The neighborhood stands in the way of Ratner's grandiose, publicly subsidized Atlantic Yards project, which is supposed to include an arena for his basketball team as well as luxury apartments and commercial space.
"It is clear to me from the record," Smith wrote, "that the elimination of blight, in the sense of substandard and unsanitary conditions that present a danger to public safety, was never the bona fide purpose of the development."
Last week a lower appeals court reached the same conclusion in a case involving Columbia University's expansion into the Manhattanville section of Harlem. As in the Atlantic Yards case, the Empire State Development Corp., the authority empowered to use eminent domain, went looking for "characteristics that demonstrate blight conditions" so it could reach a predetermined conclusion that condemnation was justified.

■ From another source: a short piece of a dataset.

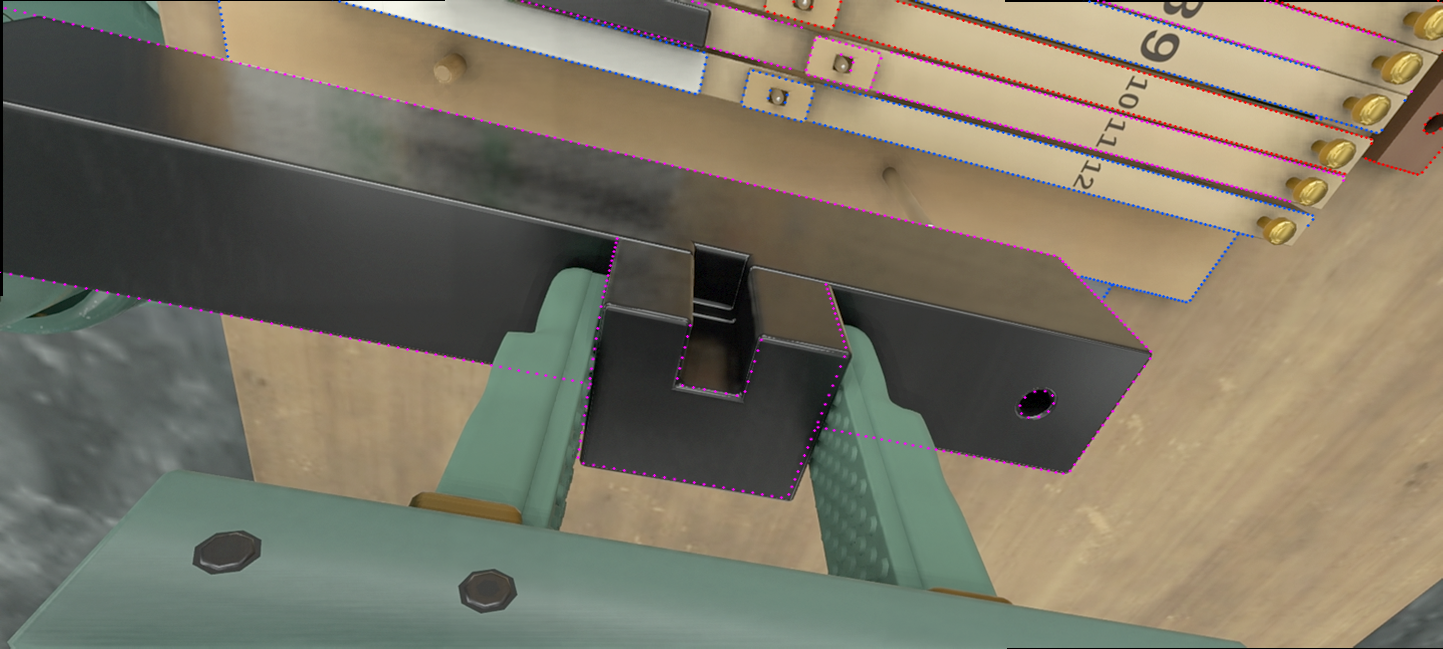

The result, said the court, was "a preposterous summary of building and sidewalk defects" that could be found in "virtually every neighborhood in the five boroughs." It concluded that the blight designation was "mere sophistry."
Refreshing as this rebuke is, it is likely to be reversed by the Court of Appeals, which in the Atlantic Yards case showed it is not inclined to second-guess development officials' blight judgments. "It may be that the bar has now been set too low," the court that set the bar conceded, "that what will now pass as 'blight,' as that expression has come to be understood and used by political appointees to public corporations relying upon studies paid for by developers, should not be permitted to constitute a predicate for the invasion of property rights and the razing of homes and businesses."
But if so, the judges said, don't expect us to do anything about it -- the solution will have to come from legislators. I guess it will, given the unjustified deference that New York's highest court shows toward the self-interested assessments of developers and their allies.